This is what I wrote:

var co1 = Math.random(1, 5);
var co2 = Math.random(1, 5);
if (co1 > co2){
console.log("1 wins!");
}
else if (co2 > co1){
console.log("2 wins!");
}
else co2 === co1;
console.log("TIE!")



Now when I run it, I always get "1 wins!" or "2 wins!" and a "TIE!".
for example:
Running:
1 wins!
TIE!
Running:
2 wins!
TIE!

Why is this happening? And how could I stop the Tie from being written without deleting it completly from the program?

Logic Ali
11-10-2012, 03:11 PM
This is what I wrote:

var co1 = Math.random(1, 5);
var co2 = Math.random(1, 5);


What documentation did you read to get the usage of Math.random ?

Philip M
11-10-2012, 03:15 PM
<script type = "text/javascript">

var co1 = Math.ceil(Math.random() *5); // integer 1-5
var co2 = Math.ceil(Math.random() *5);
if (co1 > co2) {
alert ("1 wins!");
}
else if (co2 > co1){
alert ("2 wins!");
}
else if (co2 == co1) {
alert ("TIE!");
}

</script>

console.log("TIE!") says do just that. It is not contained within an if/else clause.
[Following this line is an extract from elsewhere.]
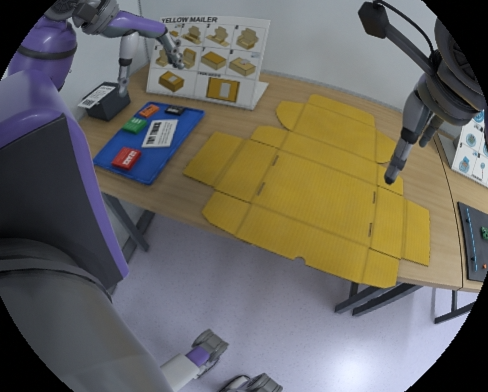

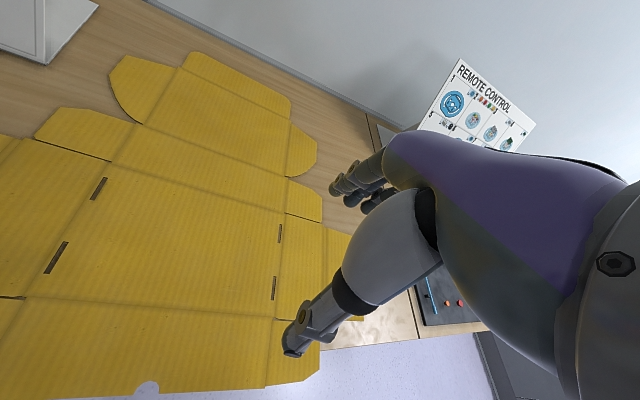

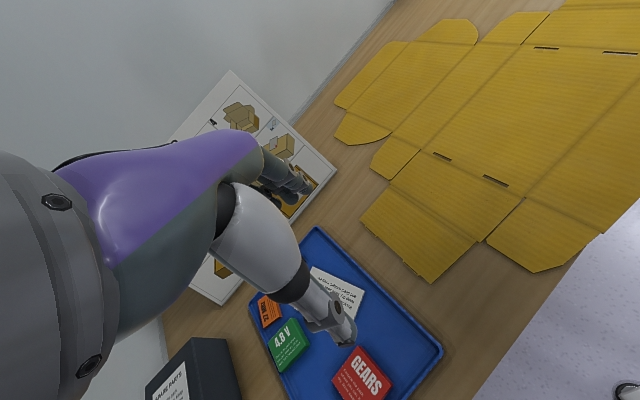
When the questions are being asked, that's when you come up with the answers.

Collinar
11-10-2012, 03:55 PM
thank you :)

Old Pedant
11-10-2012, 08:23 PM
This is wrong, Philip:


var co1 = Math.ceil(Math.random() *5);

There is a vanishingly small but still finite chance that Math.random() can return a value of ZERO.

And so on those (admiittedly very rare) occasions when it does so, Math.ceil(0) is 0 and you get a number outside the desired range.
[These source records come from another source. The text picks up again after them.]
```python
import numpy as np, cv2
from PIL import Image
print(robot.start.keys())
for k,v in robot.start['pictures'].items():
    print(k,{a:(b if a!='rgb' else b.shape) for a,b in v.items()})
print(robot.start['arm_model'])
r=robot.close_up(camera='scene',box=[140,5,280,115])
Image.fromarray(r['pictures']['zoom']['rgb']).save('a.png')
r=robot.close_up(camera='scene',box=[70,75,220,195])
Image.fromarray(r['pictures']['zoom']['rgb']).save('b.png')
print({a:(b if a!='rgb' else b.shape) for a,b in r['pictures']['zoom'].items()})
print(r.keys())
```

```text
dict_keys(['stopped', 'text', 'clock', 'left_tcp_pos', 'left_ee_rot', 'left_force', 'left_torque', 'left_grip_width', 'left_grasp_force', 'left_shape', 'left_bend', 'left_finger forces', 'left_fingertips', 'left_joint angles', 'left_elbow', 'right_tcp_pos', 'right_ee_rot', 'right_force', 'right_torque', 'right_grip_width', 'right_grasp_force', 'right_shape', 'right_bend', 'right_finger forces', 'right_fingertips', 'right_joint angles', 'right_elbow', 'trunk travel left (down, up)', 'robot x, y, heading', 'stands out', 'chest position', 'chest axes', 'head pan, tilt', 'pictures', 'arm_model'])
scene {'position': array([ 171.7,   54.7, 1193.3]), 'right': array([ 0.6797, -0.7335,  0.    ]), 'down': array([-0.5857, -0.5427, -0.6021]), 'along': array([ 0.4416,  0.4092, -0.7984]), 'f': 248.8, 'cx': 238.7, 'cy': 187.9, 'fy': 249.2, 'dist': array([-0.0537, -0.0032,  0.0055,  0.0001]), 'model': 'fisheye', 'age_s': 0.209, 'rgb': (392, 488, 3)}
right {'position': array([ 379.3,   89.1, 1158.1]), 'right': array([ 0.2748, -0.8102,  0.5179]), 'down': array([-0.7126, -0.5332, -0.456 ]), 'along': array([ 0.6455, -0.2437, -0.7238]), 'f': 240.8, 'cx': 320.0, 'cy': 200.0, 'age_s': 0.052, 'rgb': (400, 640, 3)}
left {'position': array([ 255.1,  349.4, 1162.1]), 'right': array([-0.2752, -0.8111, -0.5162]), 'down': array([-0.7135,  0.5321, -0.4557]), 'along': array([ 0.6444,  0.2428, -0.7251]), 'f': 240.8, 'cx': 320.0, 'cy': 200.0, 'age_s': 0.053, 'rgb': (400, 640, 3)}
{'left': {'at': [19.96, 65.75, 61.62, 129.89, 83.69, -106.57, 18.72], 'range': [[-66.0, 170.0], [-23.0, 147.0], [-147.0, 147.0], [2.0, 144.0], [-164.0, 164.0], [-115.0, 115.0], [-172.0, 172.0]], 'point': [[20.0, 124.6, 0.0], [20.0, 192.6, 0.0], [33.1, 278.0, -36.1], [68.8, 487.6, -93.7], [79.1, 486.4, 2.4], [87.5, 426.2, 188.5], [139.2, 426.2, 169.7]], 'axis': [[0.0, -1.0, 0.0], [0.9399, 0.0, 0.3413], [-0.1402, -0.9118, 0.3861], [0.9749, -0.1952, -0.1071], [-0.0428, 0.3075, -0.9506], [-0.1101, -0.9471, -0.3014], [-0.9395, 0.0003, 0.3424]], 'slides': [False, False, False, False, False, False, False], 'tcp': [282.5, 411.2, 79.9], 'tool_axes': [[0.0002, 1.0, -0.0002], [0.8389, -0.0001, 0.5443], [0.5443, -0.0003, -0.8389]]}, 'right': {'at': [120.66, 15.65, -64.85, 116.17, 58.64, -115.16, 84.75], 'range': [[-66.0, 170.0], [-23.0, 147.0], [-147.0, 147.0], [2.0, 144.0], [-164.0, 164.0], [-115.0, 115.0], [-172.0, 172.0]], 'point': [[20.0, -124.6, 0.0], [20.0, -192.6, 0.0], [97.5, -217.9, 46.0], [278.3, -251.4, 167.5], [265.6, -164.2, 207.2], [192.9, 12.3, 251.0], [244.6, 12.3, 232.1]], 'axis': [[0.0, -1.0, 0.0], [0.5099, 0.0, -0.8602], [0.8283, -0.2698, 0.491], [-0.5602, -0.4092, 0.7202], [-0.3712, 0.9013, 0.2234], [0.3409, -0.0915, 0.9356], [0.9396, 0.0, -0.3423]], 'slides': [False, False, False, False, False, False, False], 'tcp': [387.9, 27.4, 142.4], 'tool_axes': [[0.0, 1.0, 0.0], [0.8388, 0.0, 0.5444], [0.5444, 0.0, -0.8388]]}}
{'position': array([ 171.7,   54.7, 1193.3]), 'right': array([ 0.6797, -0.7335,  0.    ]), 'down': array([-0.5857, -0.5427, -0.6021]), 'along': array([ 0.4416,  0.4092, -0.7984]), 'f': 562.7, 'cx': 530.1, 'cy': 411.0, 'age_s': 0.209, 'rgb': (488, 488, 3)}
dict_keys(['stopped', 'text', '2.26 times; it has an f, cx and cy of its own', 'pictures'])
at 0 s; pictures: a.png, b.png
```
To avoid even a *chance* of that happening you really should do

var co1 = 1 + Math.floor(Math.random() * 5);

Philip M
11-10-2012, 09:03 PM
This is wrong, Philip:


var co1 = Math.ceil(Math.random() *5);

There is a vanishingly small but still finite chance that Math.random() can return a value of ZERO.

And so on those (admiittedly very rare) occasions when it does so, Math.ceil(0) is 0 and you get a number outside the desired range.

To avoid even a *chance* of that happening you really should do

var co1 = 1 + Math.floor(Math.random() * 5);


Yes, you are quite right. As you say, a vanishingly small chance but still possible to return zero. But that would not affect this particular script, even if zero came up.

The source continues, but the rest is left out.